Who It Applies To: Your Mexican Property Staff

The aguinaldo obligation applies to every employee — there are no exceptions based on employment type, payment method, or nationality of employer. For Canadian property owners, the relevant staff typically include:

  • Housekeepers (limpieza): Whether full-time resident employees or staff who come weekly, all are entitled to proportional aguinaldo based on days worked.
  • Gardeners (jardineros): Same obligations as housekeepers. Part-time and irregular schedules receive proportional amounts.
  • Pool technicians and maintenance staff: If you hire them directly rather than through a service company, they are your employees.
  • Caretakers (caseros): Live-in caretakers are employees with full labor rights, including aguinaldo, IMSS registration, and profit-sharing (PTU).
  • Property managers (personal, not company): If you employ an individual as your personal property manager, they receive full employee rights. If you contract with a property management company, that company is the employer for their staff.
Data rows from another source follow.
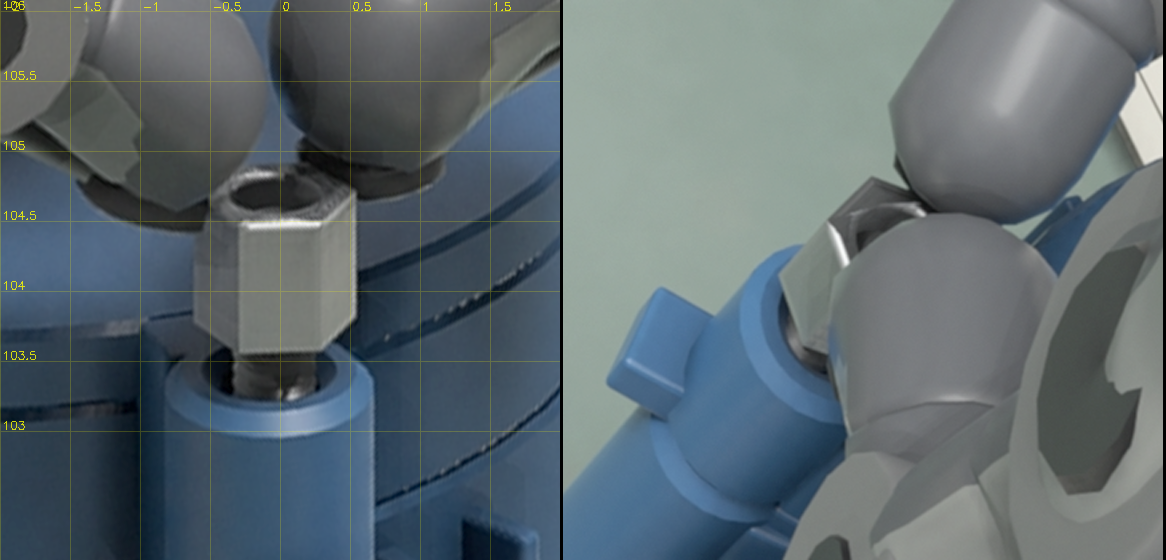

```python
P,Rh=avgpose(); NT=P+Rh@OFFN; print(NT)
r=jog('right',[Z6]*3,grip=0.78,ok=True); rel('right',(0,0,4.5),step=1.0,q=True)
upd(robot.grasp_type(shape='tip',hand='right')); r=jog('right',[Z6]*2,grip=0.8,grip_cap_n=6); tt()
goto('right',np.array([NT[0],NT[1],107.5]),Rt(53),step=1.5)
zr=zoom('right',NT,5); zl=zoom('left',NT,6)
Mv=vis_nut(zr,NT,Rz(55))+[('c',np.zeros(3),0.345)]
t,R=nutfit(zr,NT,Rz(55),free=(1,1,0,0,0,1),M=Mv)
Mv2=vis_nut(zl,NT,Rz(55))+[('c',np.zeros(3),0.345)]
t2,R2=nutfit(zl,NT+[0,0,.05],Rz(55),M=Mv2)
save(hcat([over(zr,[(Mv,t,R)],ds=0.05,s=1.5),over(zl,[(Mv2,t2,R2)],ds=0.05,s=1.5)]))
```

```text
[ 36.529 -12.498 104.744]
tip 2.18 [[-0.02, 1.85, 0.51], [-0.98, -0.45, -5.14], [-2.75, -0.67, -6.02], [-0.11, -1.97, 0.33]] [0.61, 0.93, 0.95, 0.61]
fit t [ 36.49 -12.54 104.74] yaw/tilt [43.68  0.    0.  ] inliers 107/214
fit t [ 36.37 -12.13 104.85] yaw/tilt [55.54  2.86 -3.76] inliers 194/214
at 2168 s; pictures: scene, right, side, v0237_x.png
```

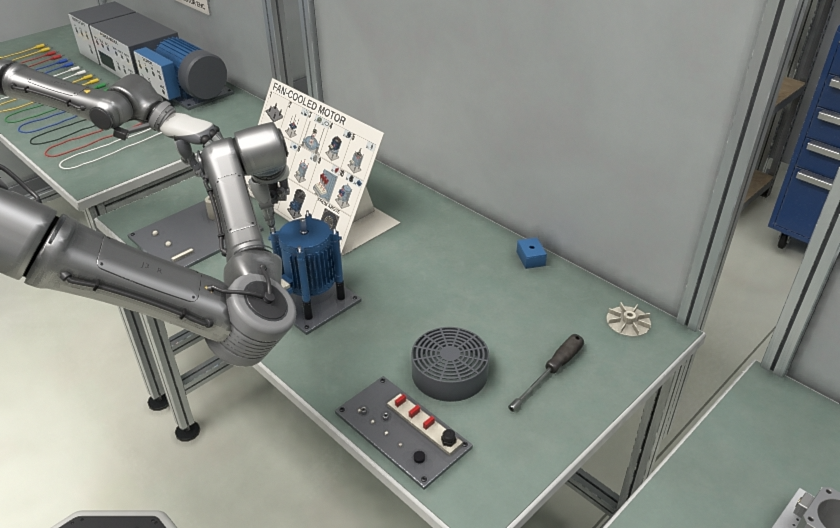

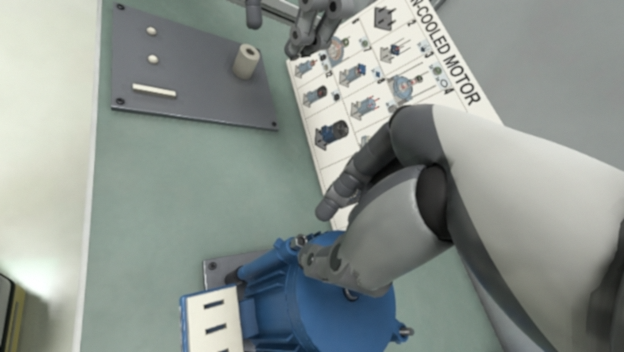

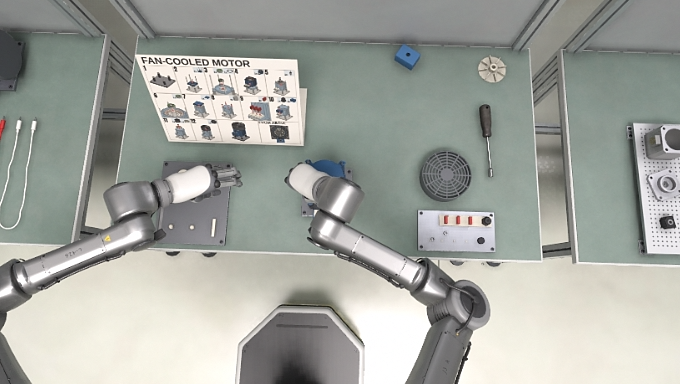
The distinction between employee (empleado) and independent contractor (prestador de servicios) matters. Mexican labor courts apply a strong presumption of employment if the relationship involves regular hours, direction and control, and integration into your operations. Most household staff arrangements qualify as employment under this standard.

How to Calculate Aguinaldo: Step by Step

Full-year employee calculation:

Daily wage = monthly salary ÷ 30 (or weekly wage ÷ 7). Minimum aguinaldo = daily wage × 15. Standard practice aguinaldo = daily wage × 30.

Example: Housekeeper earns $8,000 MXN/month. Daily wage: $8,000 ÷ 30 = $266.67 MXN/day. Legal minimum (15 days): $266.67 × 15 = $4,000 MXN. Common practice (30 days): $266.67 × 30 = $8,000 MXN (~$530–$560 CAD).

Partial-year employee calculation:

Employee started June 1 (days worked through December 20: ~202 days). Proportional aguinaldo = daily wage × 15 × (202 ÷ 365). For the $266.67/day housekeeper: $266.67 × 15 × 0.553 = $2,213 MXN.

Tax Treatment: ISR Exemption for the Employee

Under Article 93, fraction XIV of Mexico's Income Tax Law (LISR), aguinaldo payments are exempt from Mexican ISR (income tax) up to the equivalent of 30 days of the general minimum wage. For 2026, the daily minimum wage is approximately $278 MXN. The exemption is therefore: 30 × $278 = $8,340 MXN of aguinaldo is tax-free for the employee.

For typical household staff earning modest salaries, the entire aguinaldo payment is likely below this exemption threshold and fully tax-free for the employee. The employer (you, as Canadian property owner) is not required to withhold ISR on aguinaldo amounts below the exemption.

On your Canadian tax return, if you report rental income from the property on Form T776, aguinaldo paid to Mexican property staff is a deductible rental expense (pro-rated for rental use periods). Keep documentation of the payment — a signed receipt from the employee is standard practice.

The Broader Context: Other Mexican Labor Obligations

Aguinaldo is one of several statutory benefits owed to Mexican employees. Canadian property owners who employ staff directly should also be aware of:

  • IMSS registration: Employers must register employees with the Mexican Social Security Institute and make monthly contributions. Domestic workers gained formal IMSS rights under 2019 labor law reforms. Non-compliance is technically an infraction, though enforcement for individual foreign property owners is uncommon.
  • Vacation days: Minimum 12 days after year one, increasing with seniority (LFT Art. 76, reformed 2023).
  • Vacation premium (prima vacacional): 25% of vacation salary as a premium on top of vacation pay.
  • PTU (profit sharing): For employees of profitable businesses — less commonly applicable to individual property owner household staff, but worth understanding.
  • Severance: Termination without just cause requires 3 months' salary plus 20 days per year of service (indemnización constitucional).

The practical solution for most Canadian property owners: use a professional property management company that employs staff under their own payroll. This transfers the labor compliance obligations to the management company and removes your direct employer exposure. Budget the management fee as a property cost — it buys you labor compliance, professional oversight, and the aguinaldo obligation is theirs.